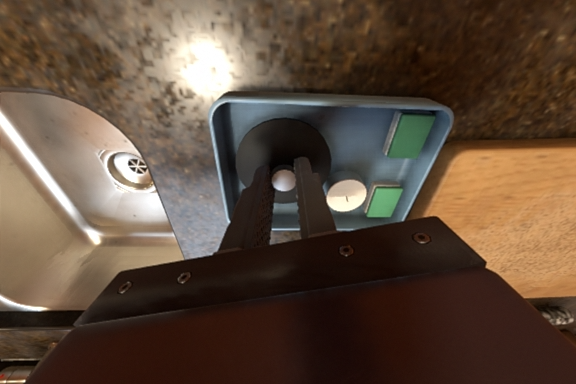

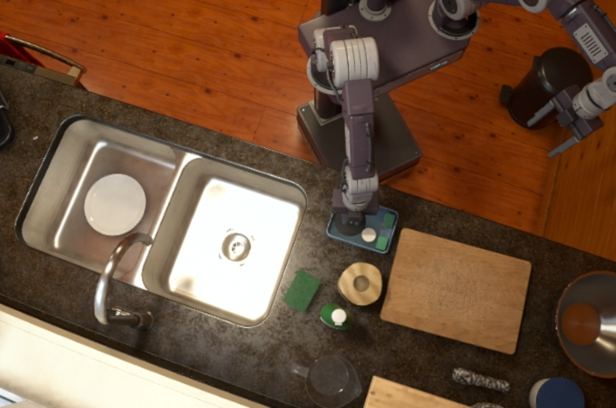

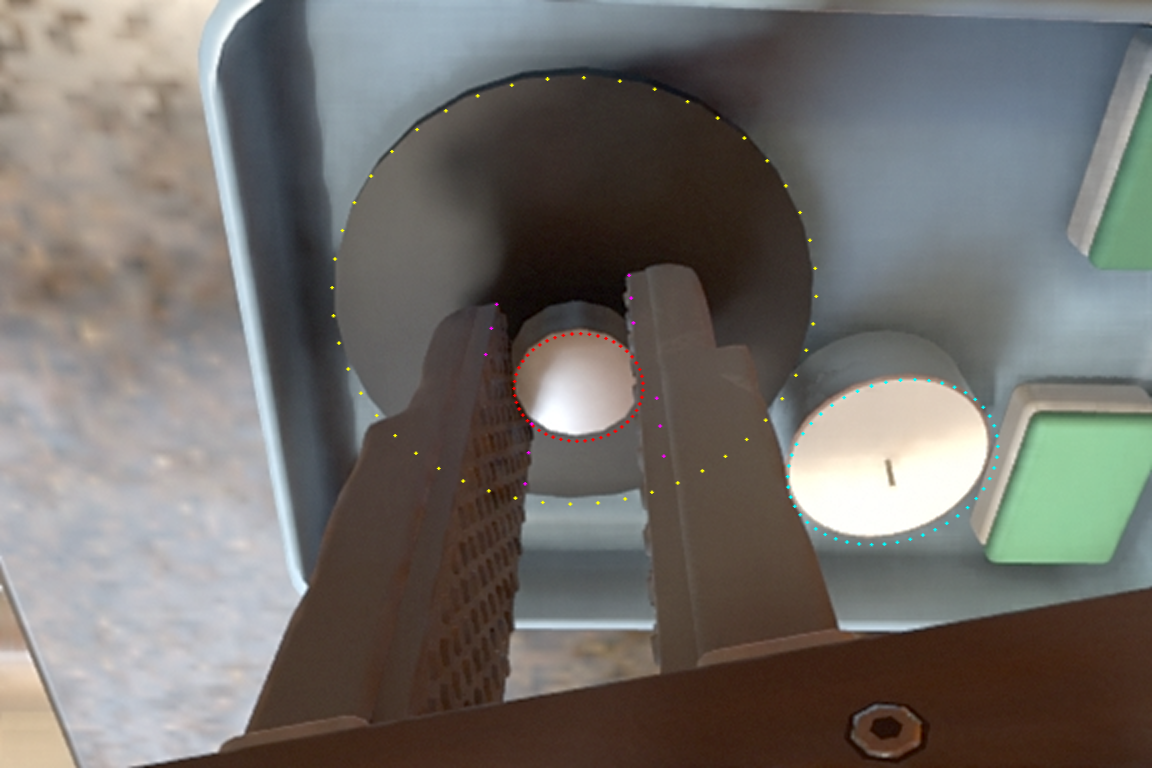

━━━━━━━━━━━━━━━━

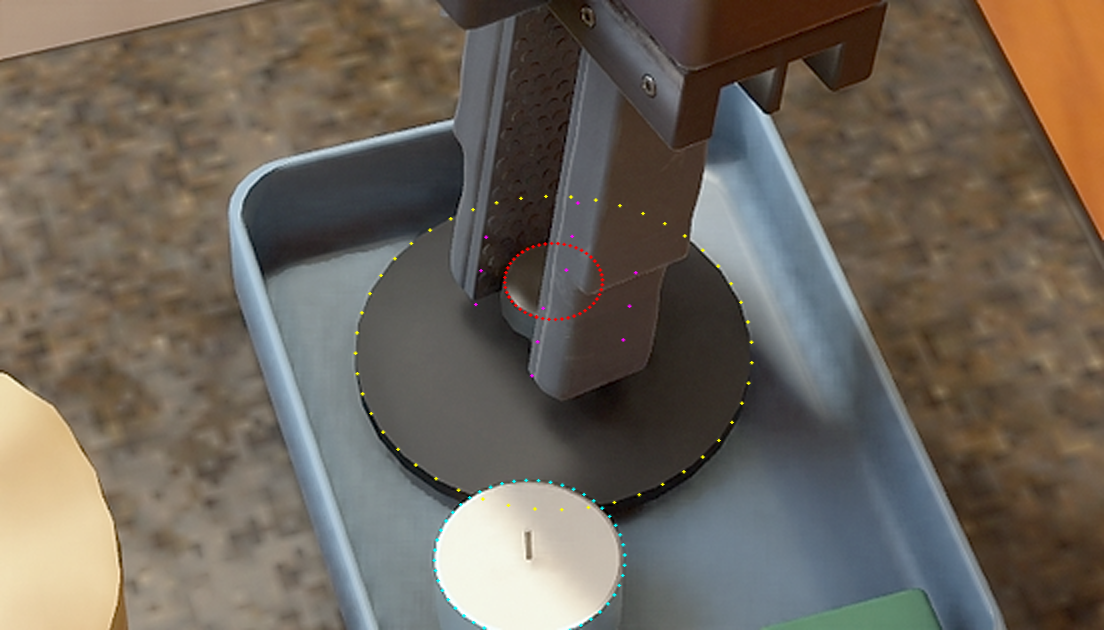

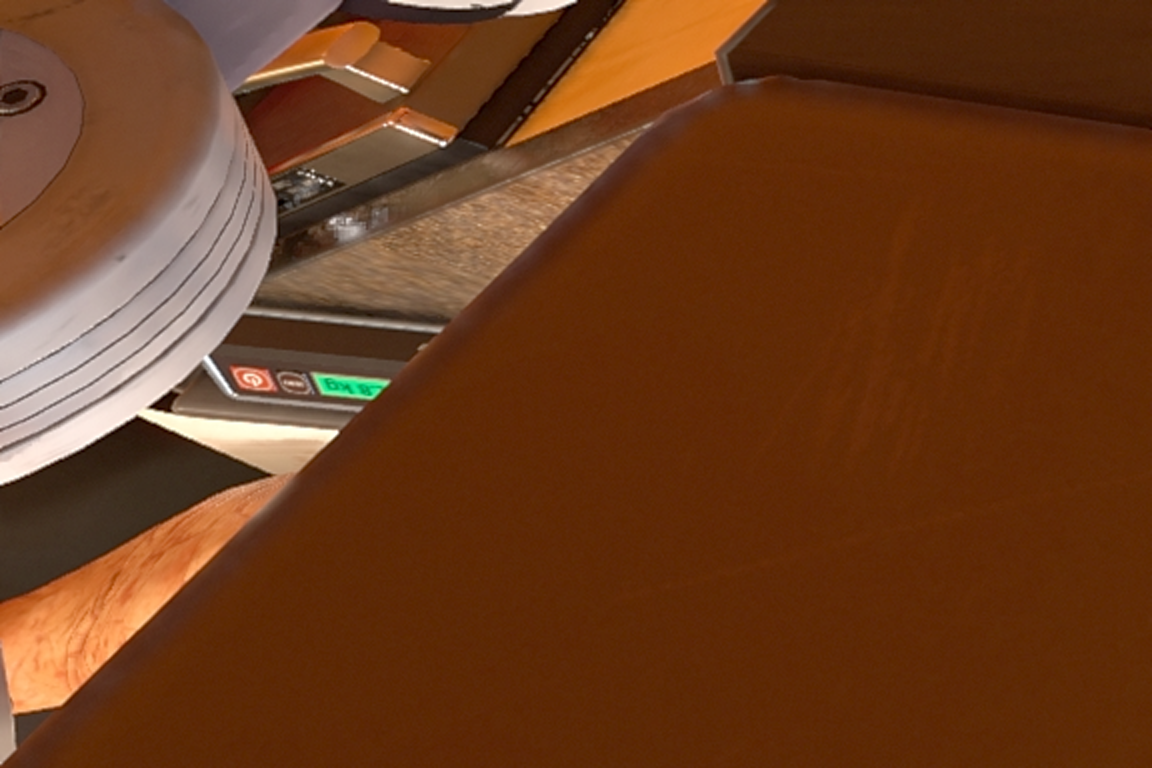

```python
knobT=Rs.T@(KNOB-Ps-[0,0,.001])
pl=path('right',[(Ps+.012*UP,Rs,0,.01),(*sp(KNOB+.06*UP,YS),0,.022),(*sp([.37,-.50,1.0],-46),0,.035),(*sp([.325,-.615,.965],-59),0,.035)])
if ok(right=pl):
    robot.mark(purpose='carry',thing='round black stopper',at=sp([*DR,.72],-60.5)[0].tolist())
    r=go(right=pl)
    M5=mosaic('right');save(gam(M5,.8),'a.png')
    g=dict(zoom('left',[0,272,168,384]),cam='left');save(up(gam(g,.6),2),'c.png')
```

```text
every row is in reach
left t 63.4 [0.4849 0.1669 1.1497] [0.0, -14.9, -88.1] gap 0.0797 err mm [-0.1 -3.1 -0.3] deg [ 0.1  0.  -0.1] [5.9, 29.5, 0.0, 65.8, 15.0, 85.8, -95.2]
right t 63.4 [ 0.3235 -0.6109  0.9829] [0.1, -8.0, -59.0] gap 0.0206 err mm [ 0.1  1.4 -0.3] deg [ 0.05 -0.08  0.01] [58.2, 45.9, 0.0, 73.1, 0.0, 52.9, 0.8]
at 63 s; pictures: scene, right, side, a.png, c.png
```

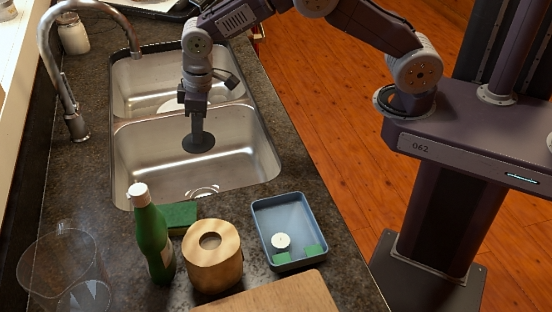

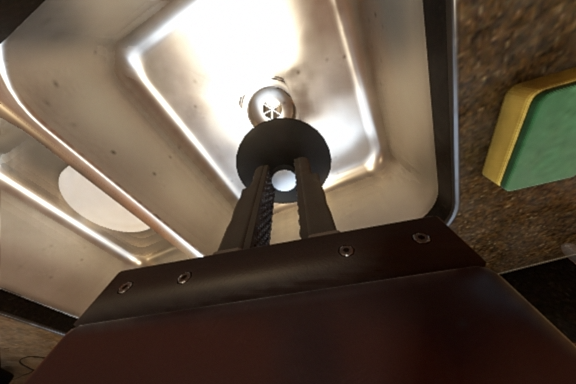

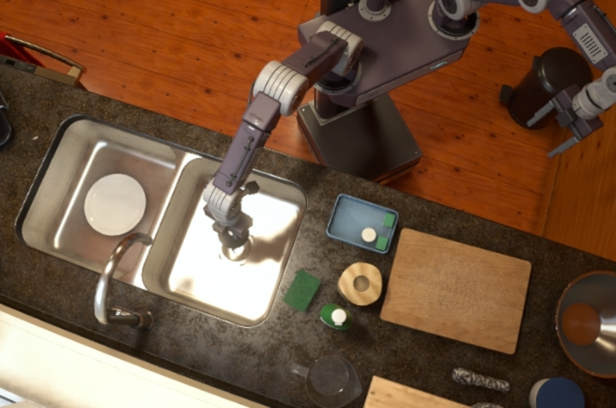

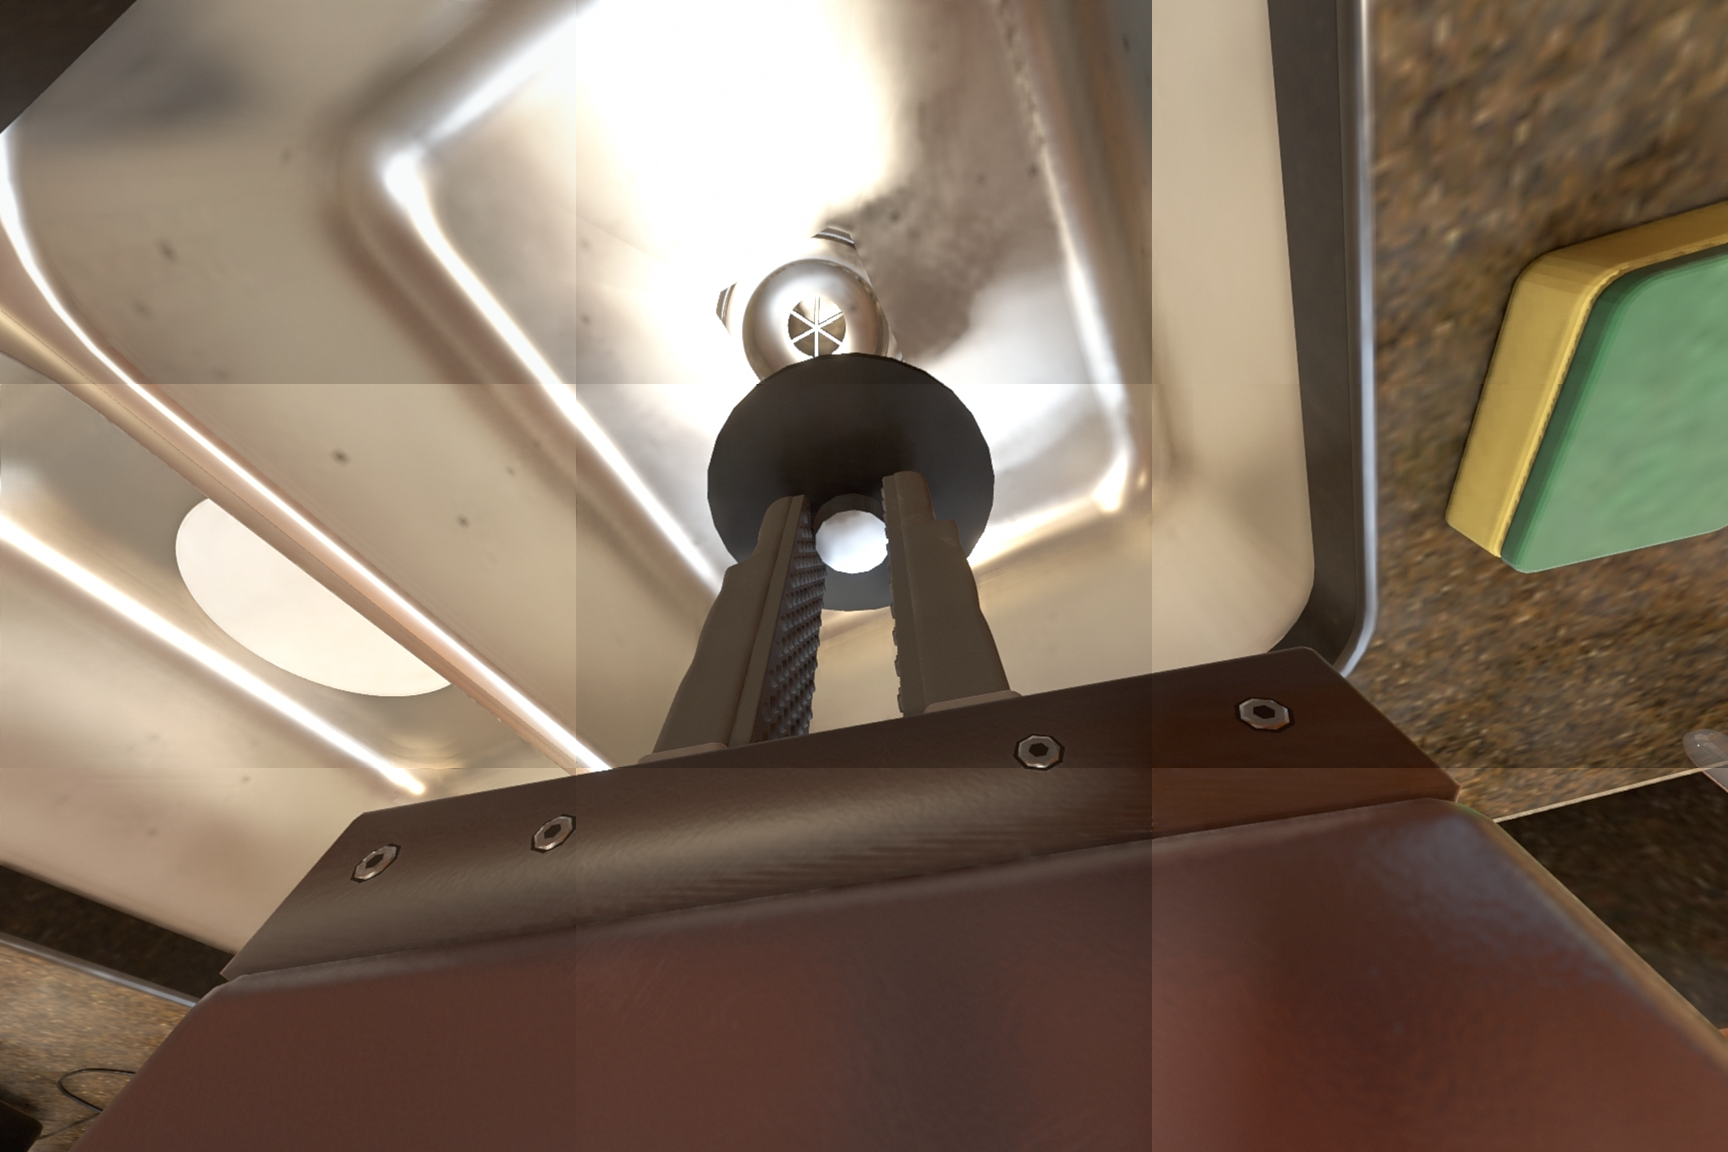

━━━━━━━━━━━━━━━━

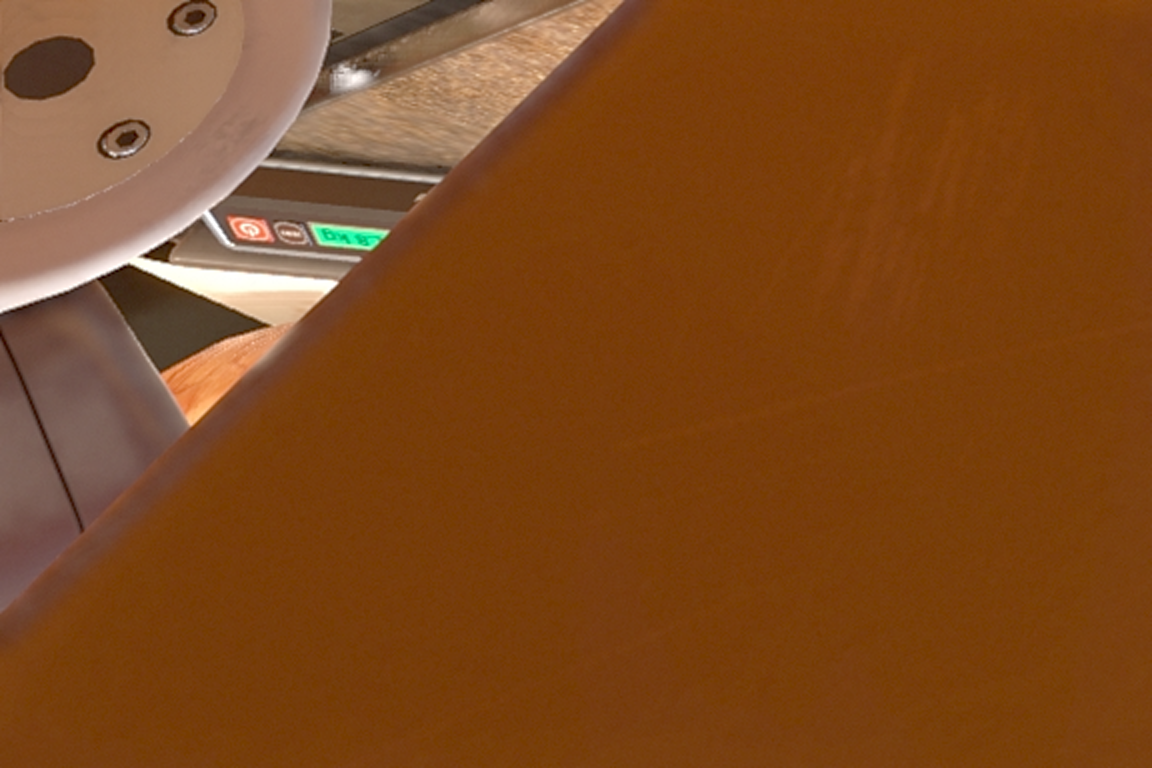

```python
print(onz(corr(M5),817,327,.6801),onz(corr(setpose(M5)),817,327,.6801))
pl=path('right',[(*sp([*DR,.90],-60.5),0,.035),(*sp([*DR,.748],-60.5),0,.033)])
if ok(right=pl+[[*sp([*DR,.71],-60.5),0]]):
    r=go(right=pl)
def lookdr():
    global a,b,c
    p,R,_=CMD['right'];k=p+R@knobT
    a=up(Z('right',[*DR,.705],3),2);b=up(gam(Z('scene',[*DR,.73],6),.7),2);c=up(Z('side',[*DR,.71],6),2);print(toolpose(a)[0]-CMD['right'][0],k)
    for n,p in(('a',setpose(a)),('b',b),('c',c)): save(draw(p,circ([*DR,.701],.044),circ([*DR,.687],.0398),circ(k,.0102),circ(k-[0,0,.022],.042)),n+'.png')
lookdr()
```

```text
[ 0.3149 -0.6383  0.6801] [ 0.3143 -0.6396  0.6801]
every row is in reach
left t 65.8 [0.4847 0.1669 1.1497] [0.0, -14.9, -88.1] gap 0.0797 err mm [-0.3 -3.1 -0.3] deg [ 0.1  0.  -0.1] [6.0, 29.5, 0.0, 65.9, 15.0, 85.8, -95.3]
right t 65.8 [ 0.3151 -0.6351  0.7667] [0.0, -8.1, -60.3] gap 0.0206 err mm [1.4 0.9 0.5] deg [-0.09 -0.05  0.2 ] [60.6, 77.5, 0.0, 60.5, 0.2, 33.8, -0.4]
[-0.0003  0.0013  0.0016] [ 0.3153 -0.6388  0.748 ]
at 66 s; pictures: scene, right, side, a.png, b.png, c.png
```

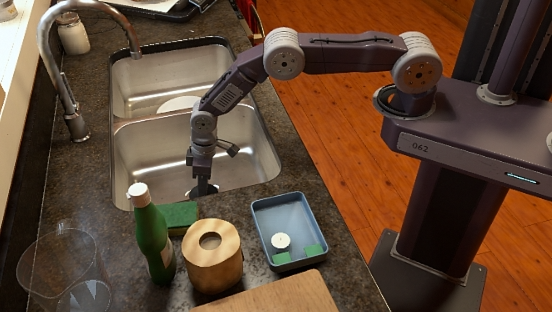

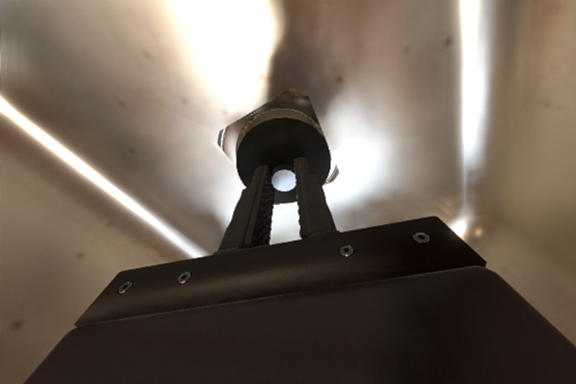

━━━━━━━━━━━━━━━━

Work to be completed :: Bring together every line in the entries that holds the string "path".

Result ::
pl=path('right',[(Ps+.012*UP,Rs,0,.01),(*sp(KNOB+.06*UP,YS),0,.022),(*sp([.37,-.50,1.0],-46),0,.035),(*sp([.325,-.615,.965],-59),0,.035)])
pl=path('right',[(*sp([*DR,.90],-60.5),0,.035),(*sp([*DR,.748],-60.5),0,.033)])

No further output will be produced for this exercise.